Each marking engine can be connected to a data source over a signal line or link. The data source provides data to be output by marking a receiving medium. In general, the data source can be any of a number of different sources, such as a scanner, a digital copier, a facsimile device that is suitable for generating electronic or xerographic image data, or a device suitable for storing and/or transmitting the electronic image data, such as a client or server of a network, or the internet, and especially the worldwide web. The data source may also be a data carrier such as a magnetic storage disk, CD ROM, or the like, that contains data to be output by marking. Thus, the data source can be any known or later developed source that is capable of providing scanned and/or synthetic data to each of the marking engines.

The link can be any known or later developed device or system for connecting the image data source to the marking engine, including a direct cable connection, a public switched telephone network, a wireless transmission channel, a connection over a wide area network or a local area network, a connection over an intranet, a connection over the internet, or a connection over any other distributed processing network or system. In general, the link can be any known or later developed connection system or structure usable to connect the data source to the marking engine. Further, it should be appreciated that the data source may be connected to the marking engine directly.

As shown in FIGS. 1–4 and 6 and to be described hereinafter, multiple marking engines are shown tightly coupled to or integrated with one another in a variety of combinations thereby enabling high speed printing and low run costs, with a high level of up time and system redundancy.

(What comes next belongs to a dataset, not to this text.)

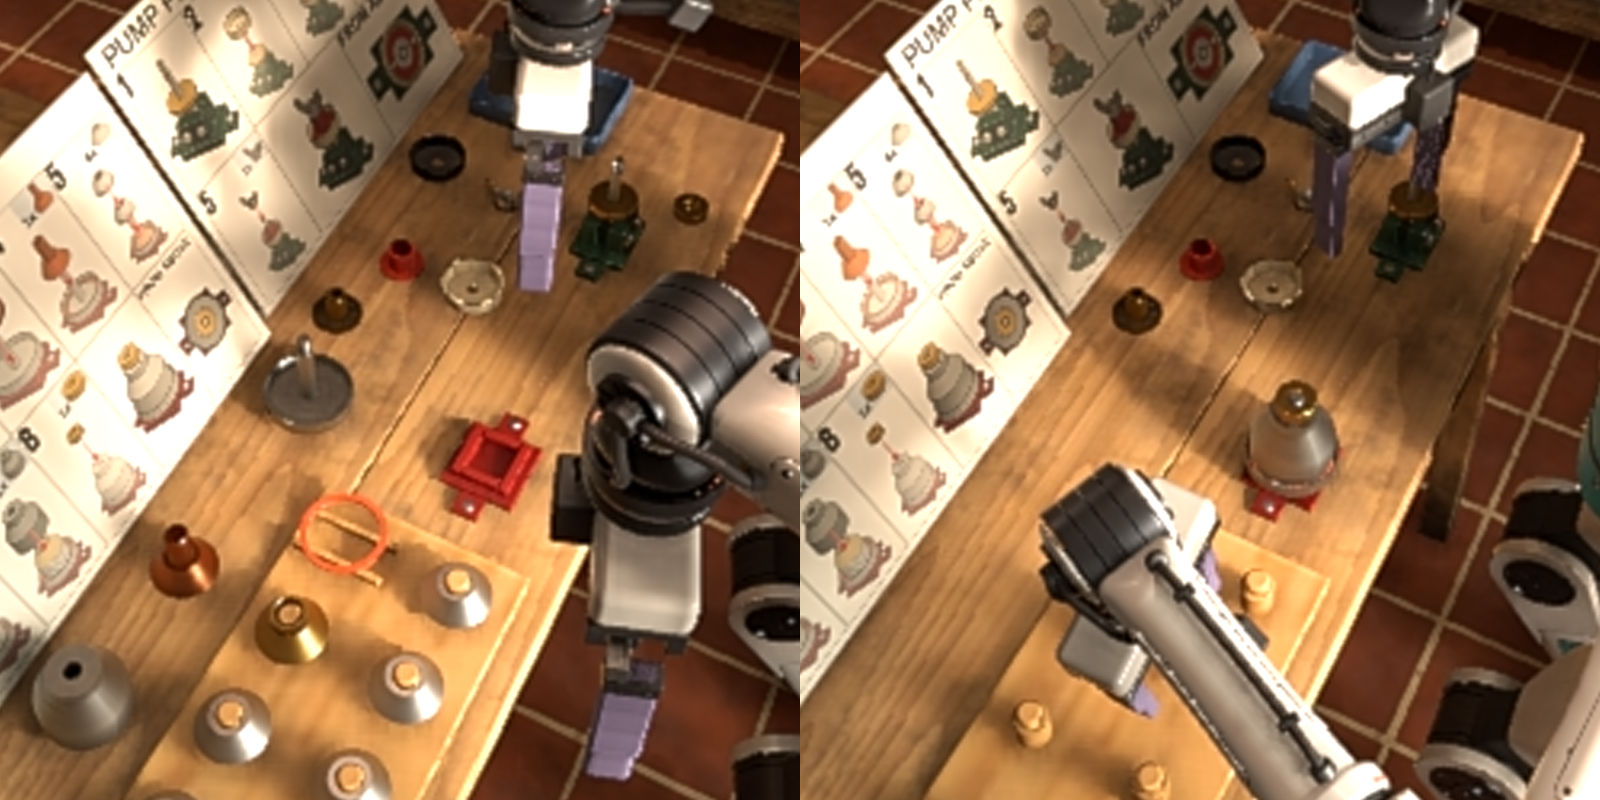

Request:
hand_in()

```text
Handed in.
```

Referring to FIG. 1, a printing system 10 having a modular architecture is shown which employs a vertical frame structure that can hold at least two marking engines and provides horizontal media paths or transport highways 11, 12. The modular architecture can alternatively include a separate frame structure around each marking engine and/or transport highway. The frame structure contains features to allow both horizontal and vertical docking of the marking engines. The frame structure includes horizontal and vertical walls compatible with other marking engines. The two image marking engines can be cascaded together with any number of other marking engines to generate higher speed configurations. It is to be appreciated that each marking engine can be disconnected (i.e. for repair) from the printing system while the rest of the system retains its processing capability.

By way of example, an integrated printing system 10 having two vertical towers 14, 16 comprising four IMEs 100, 150, 200, 250 is shown in FIG. 1. The integrated printing system 10, as shown, further includes a paper/media feeding portion 20, a document scanner 21, and a paper/media finishing or exit portion 30. Between the feeding portion 20 and the finishing portion 30 are the four contained and integrated image marking engines 100, 150, 200, 250. In FIG. 1, two color marking engines 200, 250 are shown mounted above two black marking engines 100, 150. It is to be appreciated that more and other combinations of color and black marking engines can be utilized in any number of configurations. Also shown is an exit or output merge module 40 which merges horizontal media transport highway 12 together with horizontal highway 11 (by way of a bidirectional media path 41), provides alternate output locations 42, 44, and receives sheets from both horizontal highways 11, 12.

In operation, media exits the feeding portion 20 onto the horizontal media highway 12 whereby the media enters the integrated marking engines area 100, 150, 200, 250. Although not shown, it is to be appreciated that feeding portion 20, or another feeding portion, could feed media directly to horizontal highway 11. The media can initially enter any one of the image marking engines 100,150, 200, 250. If, for example, the media is to be processed through a black only marking engine on one side of the media, the paper can be delivered to marking engine 100 or 150 for processing by way of horizontal highway 12. In this example, the media would exit the horizontal highway 12 at points 102 or 152 and proceed along path 104 or path 154, respectively. The media enters IMEs 100, 150 at entrance points 106, 156.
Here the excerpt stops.